Suasana semakin lama, semakin mencekam.
Walau hari itu masih siang, semua orang di dalam desa merasa kalau matahari telah tenggelam dan sudah menyambut malam. Arato meneguk air luda yang berada pada tenggorokannya yang kering.
Lalu,
Berpura-pura Menjadi Oni!
Tiba-tiba Anak itu menghilang dari tempatnya berdiri. Berubah menjadi sekawanan gagak api berkaki satu. Mengejutkan mereka yang melihatnya, Shikadai berpikir kalau dia bisa saja terkena, Ilusi!? Shikadai menoleh. Dia juga kurang begitu yakin. Gagak-gagak itu semakin lama, bersuara semakin nyaring, teriakan mereka mengitari seluruh area. Berterbangan seperti kelelawar di malam hari, menakuti beberapa Shinobi desa yang berpikir itu mungkin saja, "Jutsu milik musuh!!" Teriak seorang Shinobi. "Serang!" Teriak yang lainnya.
Mereka mulai melempar Kunai dan salah satu Kunai mereka mengenai gagak itu. Dan seketika itu pun terbelah menjadi dua.
Teknik itu bernama,
Yatagarasu.
Gagak-gagak itu semakin bertambah, dari seratus menjadi lima ratus gagak. Menakuti siapapun yang mereka lewati, tetapi tidak dengan Pria berpakaian putih itu. Dia, tanpa ekspresi apa-pun pada mimic di wajahnya berkata, "Apa kau sedang bermain-main denganku? Oni." Kata-kata itu menghancurkan ketiga Hitomi Tomoe milik Arato. Apa!? Anak itu lebih dari sekedar terkejut, dia tercengang. Tubuhnya tiba-tiba muncul, hampir mendekati Pria bermata lima itu. Jarak mereka sangatlah dekat namun Arato terpeleset dengan Jutsunya sendiri. Sebelum dia dapat memutar tubuhnya Pria itu telah berada di depan wajah, menangkap topengnya lalu, dia dorong hingga menghancurkan tanah. "Akhhh!!" Arato teriak kesakitan. Akan tetapi Pria itu tidak menunjukan tanda pengasihan. Dia mengangkat Arato lalu mendorong Anak itu berkali-kali hingga menghancurkan seluruh struktur tanah di bawahnya. Pria itu melemparnya bagaikan ranting kayu, terlempar beberapa ratus meter, menabrak Es milik Otsuna hingga terpental kembali seperti bola voli ke dalam lorong-lorong pertokoan.

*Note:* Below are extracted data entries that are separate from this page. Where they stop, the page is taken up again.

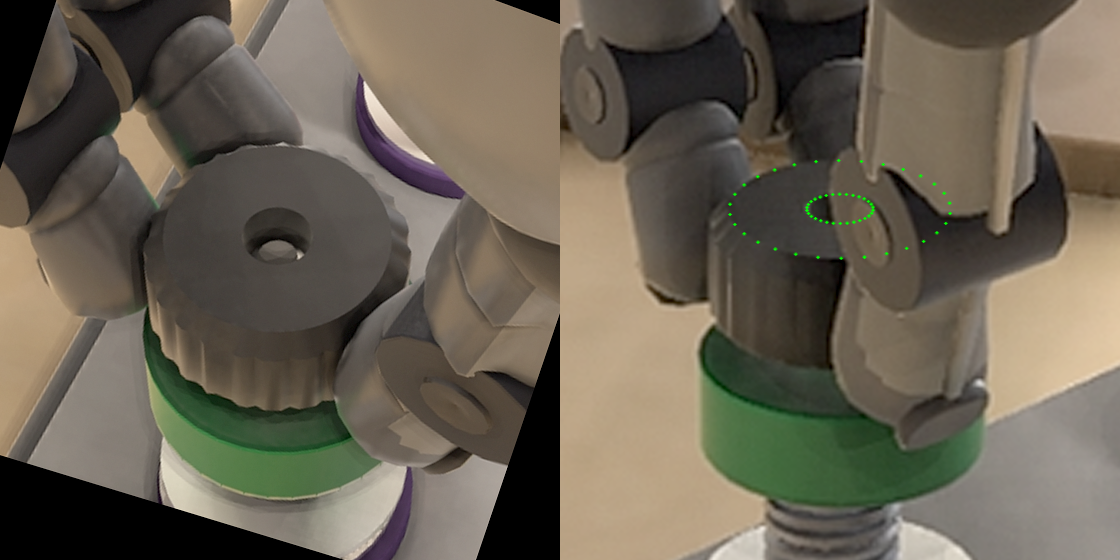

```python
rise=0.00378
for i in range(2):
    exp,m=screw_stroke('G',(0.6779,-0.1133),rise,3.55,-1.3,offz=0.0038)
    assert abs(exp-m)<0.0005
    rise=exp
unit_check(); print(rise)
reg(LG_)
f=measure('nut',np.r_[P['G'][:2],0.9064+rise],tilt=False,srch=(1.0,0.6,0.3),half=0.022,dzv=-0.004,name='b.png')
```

Pada intinya, dia babak belur.
"Ba—jingan." Arato memuntahkan darah dari mulutnya. Hei! Seseorang memanggil Arato, Hei Patner! Bertahanlah bung!! Yamato memanggilnya berkali-lali, namun Anak laki-laki itu telah kehilangan kesadarannya.
"Tidak kusangka ini." Pria berkain putih itu masih melihat tubuh Kirana yang membeku. Dia mendekati Wanita itu, tetapi tidak dapat menghancurkan bongkahan Es di hadapannya. "Ayah." Otsuna memanggilnya. Dan Pria itu menoleh, "Otsuna" Gumamnya. "Apa kau mengkhianati aku. Ayahmu!" Pria itu menaikan suaranya. Membuat seluruh tubuh Otsuna langsung bergetar, "Hhhh." Gadis pucat itu menghela napas. Terengah-engah seperti ada sesuatu yang mengganjal lehernya. Sebelum Pria itu dapat melangkah maj. Tubuh Nue sudah berada di belakang Otsuna. Mahkluk itu sebesar tokoh kue, dan seseorang menungganginya bagaikan kuda. "Baik, baik. Nue." Sumire mengelus Nue seperti Anak kucing.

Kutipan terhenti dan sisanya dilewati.